Yes, VIRGINIA, there is a Santa Claus. He exists as certainly as love and generosity and devotion exist, and you know that they abound and give to your life its highest beauty and joy. Alas! how dreary would be the world if there were no Santa Claus. It would be as dreary as if there were no VIRGINIAS. There would be no childlike faith then, no poetry, no romance to make tolerable this existence. We should have no enjoyment, except in sense and sight. The eternal light with which childhood fills the world would be extinguished.
Not believe in Santa Claus! You might as well not believe in fairies! You might get your papa to hire men to watch in all the chimneys on Christmas Eve to catch Santa Claus, but even if they did not see Santa Claus coming down, what would that prove? Nobody sees Santa Claus, but that is no sign that there is no Santa Claus. The most real things in the world are those that neither children nor men can see. Did you ever see fairies dancing on the lawn? Of course not, but that’s no proof that they are not there. Nobody can conceive or imagine all the wonders there are unseen and unseeable in the world.

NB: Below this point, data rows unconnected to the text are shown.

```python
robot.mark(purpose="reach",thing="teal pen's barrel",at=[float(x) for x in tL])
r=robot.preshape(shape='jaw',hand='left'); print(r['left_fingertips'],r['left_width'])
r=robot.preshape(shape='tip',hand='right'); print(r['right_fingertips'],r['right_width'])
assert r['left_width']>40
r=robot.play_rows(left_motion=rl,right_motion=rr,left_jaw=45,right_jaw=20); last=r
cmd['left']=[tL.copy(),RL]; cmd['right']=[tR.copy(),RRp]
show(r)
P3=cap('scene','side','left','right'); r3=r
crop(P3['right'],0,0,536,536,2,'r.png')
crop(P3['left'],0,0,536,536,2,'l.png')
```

You may tear apart the baby’s rattle and see what makes the noise inside, but there is a veil covering the unseen world which not the strongest man, nor even the united strength of all the strongest men that ever lived, could tear apart. Only faith, fancy, poetry, love, romance, can push aside that curtain and view and picture the supernal beauty and glory beyond. Is it all real? Ah, VIRGINIA, in all this world there is nothing else real and abiding.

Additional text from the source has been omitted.